From the moment Andy got into ambulance to the time we stayed in the ward to wait for any results, I couldn’t stop thinking about what might happen if I lost her. Thoughts raced through my head. Tears wouldn’t stop falling. My life finally hit rock bottom or maybe even lower than that. I don’t even know what I did to deserve this kind of punishment. And what’s worse is our aunt never came back. I have no idea where she is and how to contact her. I wish I had some kind of adult guidance in this situation but life’s given me no choice but to move on by myself.

One thing I was thankful for was John. He never left my side no matter how many times I asked him to go home and get some rest.

“I’m serious John,” I said after trying to persuade him for the millionth time. “You should go home and get some rest. You probably have some stuff to do tomorrow and I don’t want to keep you from whatever it is you’re going to be doing.”

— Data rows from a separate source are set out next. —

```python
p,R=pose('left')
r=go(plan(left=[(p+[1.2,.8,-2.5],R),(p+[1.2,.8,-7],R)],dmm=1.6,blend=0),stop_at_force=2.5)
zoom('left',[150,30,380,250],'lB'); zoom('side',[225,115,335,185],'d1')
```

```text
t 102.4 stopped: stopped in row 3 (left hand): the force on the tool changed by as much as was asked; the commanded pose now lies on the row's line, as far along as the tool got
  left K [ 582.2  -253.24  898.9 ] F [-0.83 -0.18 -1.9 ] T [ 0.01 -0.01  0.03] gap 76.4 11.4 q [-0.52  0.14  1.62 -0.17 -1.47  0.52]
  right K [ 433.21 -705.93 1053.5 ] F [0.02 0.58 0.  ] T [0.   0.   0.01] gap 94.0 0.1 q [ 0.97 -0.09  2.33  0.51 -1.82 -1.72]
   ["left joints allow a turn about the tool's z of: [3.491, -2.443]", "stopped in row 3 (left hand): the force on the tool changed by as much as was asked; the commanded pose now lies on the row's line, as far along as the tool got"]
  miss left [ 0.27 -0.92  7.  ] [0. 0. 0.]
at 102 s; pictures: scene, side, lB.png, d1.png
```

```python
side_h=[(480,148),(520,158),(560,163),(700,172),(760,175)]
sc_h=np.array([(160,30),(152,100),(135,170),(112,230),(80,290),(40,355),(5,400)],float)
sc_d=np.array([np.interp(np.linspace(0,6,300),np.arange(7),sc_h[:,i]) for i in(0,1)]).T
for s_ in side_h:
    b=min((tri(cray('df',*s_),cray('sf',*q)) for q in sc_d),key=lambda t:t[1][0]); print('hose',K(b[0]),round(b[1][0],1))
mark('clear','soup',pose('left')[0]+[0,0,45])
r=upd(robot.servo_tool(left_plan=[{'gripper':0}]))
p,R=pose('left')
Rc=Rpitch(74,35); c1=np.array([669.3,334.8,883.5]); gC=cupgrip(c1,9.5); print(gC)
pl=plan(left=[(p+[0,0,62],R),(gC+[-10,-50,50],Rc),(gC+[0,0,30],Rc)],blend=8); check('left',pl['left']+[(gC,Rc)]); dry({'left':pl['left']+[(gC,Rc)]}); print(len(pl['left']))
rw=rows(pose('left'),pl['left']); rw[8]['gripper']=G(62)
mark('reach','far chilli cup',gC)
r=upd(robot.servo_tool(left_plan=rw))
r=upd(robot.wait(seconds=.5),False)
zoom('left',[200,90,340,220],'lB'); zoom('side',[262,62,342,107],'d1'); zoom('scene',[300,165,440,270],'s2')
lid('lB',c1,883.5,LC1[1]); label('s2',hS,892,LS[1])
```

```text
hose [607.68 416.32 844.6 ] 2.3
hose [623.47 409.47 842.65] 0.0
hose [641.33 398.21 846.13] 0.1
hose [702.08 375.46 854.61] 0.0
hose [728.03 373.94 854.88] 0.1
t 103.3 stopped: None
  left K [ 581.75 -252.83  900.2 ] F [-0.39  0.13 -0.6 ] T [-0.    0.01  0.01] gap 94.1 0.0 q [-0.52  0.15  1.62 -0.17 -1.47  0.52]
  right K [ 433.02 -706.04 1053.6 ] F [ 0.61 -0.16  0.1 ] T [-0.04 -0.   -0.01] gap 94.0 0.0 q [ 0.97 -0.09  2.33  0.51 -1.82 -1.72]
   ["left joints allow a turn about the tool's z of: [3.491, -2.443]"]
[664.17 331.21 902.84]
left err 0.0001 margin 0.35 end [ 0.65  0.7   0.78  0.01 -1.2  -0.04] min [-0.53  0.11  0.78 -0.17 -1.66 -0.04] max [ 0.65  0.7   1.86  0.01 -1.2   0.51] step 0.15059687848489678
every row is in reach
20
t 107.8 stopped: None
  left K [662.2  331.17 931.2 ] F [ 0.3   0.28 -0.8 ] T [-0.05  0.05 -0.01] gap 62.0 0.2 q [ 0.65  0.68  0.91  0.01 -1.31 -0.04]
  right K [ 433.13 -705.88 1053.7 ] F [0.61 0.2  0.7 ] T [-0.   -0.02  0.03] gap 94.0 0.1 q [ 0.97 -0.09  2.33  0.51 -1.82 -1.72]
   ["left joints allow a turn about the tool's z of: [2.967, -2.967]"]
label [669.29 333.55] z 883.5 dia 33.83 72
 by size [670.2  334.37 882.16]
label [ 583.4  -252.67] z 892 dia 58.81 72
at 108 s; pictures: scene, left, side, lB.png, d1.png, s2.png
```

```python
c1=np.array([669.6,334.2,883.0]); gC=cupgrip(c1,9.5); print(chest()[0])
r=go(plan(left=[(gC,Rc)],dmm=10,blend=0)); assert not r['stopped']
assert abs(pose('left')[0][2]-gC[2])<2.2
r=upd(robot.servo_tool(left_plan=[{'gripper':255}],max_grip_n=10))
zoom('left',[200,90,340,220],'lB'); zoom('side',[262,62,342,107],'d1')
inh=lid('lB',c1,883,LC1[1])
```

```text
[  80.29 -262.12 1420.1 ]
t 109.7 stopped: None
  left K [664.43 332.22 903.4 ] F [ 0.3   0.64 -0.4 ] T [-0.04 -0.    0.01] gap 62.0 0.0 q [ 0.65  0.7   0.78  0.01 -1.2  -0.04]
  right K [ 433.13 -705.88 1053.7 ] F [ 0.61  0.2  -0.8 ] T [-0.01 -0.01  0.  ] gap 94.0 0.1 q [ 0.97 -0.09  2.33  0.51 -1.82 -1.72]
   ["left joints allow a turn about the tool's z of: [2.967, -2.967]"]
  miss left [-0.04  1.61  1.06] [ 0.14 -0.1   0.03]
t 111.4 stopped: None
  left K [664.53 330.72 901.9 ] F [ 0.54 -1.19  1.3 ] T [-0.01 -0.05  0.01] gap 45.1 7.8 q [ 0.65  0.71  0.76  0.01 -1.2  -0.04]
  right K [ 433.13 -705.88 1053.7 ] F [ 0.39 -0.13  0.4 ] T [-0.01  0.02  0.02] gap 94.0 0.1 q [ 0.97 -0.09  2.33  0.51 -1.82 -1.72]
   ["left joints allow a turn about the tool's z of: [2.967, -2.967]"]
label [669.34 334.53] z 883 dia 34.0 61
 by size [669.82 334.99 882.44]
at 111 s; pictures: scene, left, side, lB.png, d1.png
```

John squeezed the hand that he was already holding and made me turn to face him. “I’m not going anywhere. I’m staying with you no matter what.”

I bit my lip as the anxiety continued to build up inside me. I knew that I should be hoping for the best but I’ve had my hopes up too many times that I can’t even begin to think positively.

A minute later, the doctor came out and called out my name. I immediately stood up and walked swiftly to the doctor who had some information about Andy’s condition.

“Is she alright?” I asked eagerly. John kept his hands on my shoulders, asking me to calm down.

“We can’t say right now,” the doctor mentioned, “All we do know is that she’s lost a lot of blood and her heart’s malfunctioning-”

“What can I do to help?” I know it was rude to cut the doctor off midsentence but this was a life or death situation so I guess there’s an exception.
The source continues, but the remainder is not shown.